In the first part of this article, we dug into bitcoin bans by authoritarian governments, the narrative behind them, and how the country’s crypto users reacted during 2021.
Related Reading | Crypto Regulations Newsletter: A Tale Of Tyrannies & Bitcoin (1/2)
Ban Risky Bitcoin
Tyrannies, scared of the power of crypto’s decentralization, often claim it possesses many risks to the investors and the economy.
But, as we’ve been seeing, the bans are not actually about crypto as a risk to the people.
Some of these governments (China and India) have also taken measures to reduce cash, replacing transactions with a central bank digital alternative: more surveillance.
Crypto also possesses another real risk to regimes: it has been used to fund protest movements. Not “terrorist movements”, as dictatorships love to call it, but “protests” against real systemic issues. Against police brutality, hunger, and other types of violence.
Oppositions tend to be persecuted in these countries by any means necessary.

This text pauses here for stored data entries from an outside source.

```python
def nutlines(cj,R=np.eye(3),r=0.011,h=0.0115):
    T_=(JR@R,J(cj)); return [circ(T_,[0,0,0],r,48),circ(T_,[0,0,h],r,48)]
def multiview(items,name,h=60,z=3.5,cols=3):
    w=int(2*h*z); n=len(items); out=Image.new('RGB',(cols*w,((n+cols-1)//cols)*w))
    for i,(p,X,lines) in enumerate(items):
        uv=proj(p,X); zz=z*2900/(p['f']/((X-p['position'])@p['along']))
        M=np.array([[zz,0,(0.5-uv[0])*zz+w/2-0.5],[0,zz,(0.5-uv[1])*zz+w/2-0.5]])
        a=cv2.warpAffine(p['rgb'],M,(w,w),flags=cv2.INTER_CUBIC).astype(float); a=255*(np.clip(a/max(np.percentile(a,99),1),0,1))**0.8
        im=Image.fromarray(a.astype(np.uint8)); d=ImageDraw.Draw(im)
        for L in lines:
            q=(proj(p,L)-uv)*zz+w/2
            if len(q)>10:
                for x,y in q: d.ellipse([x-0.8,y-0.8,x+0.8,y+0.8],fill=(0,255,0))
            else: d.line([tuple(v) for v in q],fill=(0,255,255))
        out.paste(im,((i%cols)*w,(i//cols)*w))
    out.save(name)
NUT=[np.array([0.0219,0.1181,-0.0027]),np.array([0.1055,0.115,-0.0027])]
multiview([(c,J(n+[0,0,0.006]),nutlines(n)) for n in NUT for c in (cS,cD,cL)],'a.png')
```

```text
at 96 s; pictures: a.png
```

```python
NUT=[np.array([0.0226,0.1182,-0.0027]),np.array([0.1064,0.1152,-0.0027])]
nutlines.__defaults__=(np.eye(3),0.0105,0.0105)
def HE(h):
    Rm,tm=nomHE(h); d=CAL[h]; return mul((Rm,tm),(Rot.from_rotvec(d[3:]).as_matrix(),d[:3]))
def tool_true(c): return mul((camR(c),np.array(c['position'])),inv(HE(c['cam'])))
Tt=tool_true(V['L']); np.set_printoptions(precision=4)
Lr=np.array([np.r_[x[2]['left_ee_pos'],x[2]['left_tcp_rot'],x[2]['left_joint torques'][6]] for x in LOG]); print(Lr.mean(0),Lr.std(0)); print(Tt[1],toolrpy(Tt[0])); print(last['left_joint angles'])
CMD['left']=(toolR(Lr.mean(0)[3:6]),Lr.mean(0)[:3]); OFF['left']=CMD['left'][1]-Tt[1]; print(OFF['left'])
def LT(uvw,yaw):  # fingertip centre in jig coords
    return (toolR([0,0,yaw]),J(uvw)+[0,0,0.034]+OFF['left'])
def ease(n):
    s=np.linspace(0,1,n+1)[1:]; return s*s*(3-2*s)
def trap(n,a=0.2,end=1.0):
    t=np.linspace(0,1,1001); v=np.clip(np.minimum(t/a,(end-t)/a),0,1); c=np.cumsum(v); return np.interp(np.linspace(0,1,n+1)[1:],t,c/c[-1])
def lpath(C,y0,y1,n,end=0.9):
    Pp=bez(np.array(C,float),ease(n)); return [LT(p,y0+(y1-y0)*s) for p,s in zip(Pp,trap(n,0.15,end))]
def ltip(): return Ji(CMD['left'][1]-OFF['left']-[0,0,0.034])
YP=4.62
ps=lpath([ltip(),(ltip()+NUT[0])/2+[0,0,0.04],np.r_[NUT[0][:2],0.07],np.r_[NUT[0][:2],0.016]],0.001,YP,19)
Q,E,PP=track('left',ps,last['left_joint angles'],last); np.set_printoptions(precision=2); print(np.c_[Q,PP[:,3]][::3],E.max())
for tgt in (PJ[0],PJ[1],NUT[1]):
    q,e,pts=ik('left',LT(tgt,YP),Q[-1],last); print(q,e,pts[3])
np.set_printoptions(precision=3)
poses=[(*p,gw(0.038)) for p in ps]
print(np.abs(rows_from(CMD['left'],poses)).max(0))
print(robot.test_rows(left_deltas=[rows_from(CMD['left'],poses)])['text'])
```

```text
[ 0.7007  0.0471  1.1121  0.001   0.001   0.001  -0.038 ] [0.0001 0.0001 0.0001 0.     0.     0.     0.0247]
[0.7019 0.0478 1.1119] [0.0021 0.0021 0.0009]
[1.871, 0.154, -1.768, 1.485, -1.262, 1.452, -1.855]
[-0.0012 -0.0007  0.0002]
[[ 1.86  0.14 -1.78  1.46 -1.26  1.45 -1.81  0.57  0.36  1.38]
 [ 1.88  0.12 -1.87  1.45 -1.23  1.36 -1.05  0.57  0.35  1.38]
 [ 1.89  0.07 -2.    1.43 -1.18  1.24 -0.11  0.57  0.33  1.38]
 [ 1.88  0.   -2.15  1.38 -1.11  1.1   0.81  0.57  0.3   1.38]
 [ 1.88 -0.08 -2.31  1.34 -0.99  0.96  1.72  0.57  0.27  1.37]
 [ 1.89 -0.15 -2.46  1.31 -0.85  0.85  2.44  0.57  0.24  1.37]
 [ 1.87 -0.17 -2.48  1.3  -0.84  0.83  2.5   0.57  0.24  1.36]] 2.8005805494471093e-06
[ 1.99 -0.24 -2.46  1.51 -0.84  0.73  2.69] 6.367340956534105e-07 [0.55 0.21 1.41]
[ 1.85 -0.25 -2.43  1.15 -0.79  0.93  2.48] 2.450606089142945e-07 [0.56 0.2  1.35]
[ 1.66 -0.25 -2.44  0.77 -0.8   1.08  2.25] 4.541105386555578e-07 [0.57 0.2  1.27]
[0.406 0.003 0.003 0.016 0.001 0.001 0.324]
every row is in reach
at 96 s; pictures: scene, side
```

People’s funds get frozen if they protest. Banking systems help silence revolutions and the fight for the basic human rights to be respected.
But tyrannies can’t freeze protestors’ BTC. There’s your real risk: no government oversight.
Can Bans Stop Crypto?
Miners and their equipment are in the physical realm, so they can be sent to jail. But digital assets like BTC, because of the way its tech works, would require a high level of control over the internet, like China’s Great Firewall, to actually keep citizens away from it.
When facing bans major exchange platforms do have to comply with restrictions, thus adjusting their policies accordingly. In the case of China, for example, Binance had to close the yuan trading feature and other exchanges like Huobi started to retire mainland Chinese users.
However, despite the crackdowns, some of these countries have reached the highest BTC adoption rates on the planet afterward.
In May 2021, a report by CryptoRefills showed that “The top 3 countries with the most crypto-consumers are the USA (7.6%), Nigeria (6.6%), and India (6.2%)”.
Nigeria ranked 6th again in August, according to the Chainalysis’ 2021 Global Crypto Adoption Index, and the number of cryptocurrency trades in Turkey has increased to over one million per day, reported Reuters.
China’s cryptocurrency miners had to migrate to cheap and safer places for mining –which benefited other countries, like the U.S.–, and some users reportedly have found ways to keep investing by registering companies overseas so the know-your-customer (KYC) can’t stop them from trading as a corporation.
In 2021, many investors, subject to these tyrannies, found ways to keep trading with P2P platforms, and some have claimed the irresponsible restrictions only enhanced cybercrime. Scammers will scam.
But The Venezuelan Tyranny Loves Crypto
Venezuelans endure a dictatorship and the worst economic crisis of their history.
As Time reported in 2018 when the regime made their first approach to creating a digital currency, they tried to “mutate and centralize Bitcoin’s concept of peer-to-peer digital money to create state-controlled cryptocurrencies like the Petro” in order to evade U.S. sanctions –and other less transparent goals.
The country’s government-linked crypto exchange platform recently listed BTC and litecoins, but nothing in hands of dictatorships is as good as it sounds. Even when it sounds bad, it gets worst.
The Venezuelan government is believed to be one of the biggest drug organizations in the world. That should give you an idea of how corrupt they are. So imagine a drug cartel / corrupt politicians having their own digital currency. Sounds safe and trustworthy, right?
As ever, the project has never been clear enough when explaining its details. First, they said it’s backed by oil, but claims were hollow. The Conversation described it as “simply a digital form of debt from a country with no financial credibility and that is badly mismanaging its economy.”
Unsurprisingly, the Petro has not fixed any issue or met its promises. Many users have claimed to have been scammed in the platform and it is allegedly possible to get banned from it with no explanation whatsoever, all funds frozen with no hopes to see them again.
The moral of the story is that tyrannies are not faced forward about their plans and use trends and digital assets to make shady moves look a bit better –and possibly scam some more peers.
Don’t believe in regimes that sell you [fake] crypto, don’t believe in [fake] crypto sold by regimes.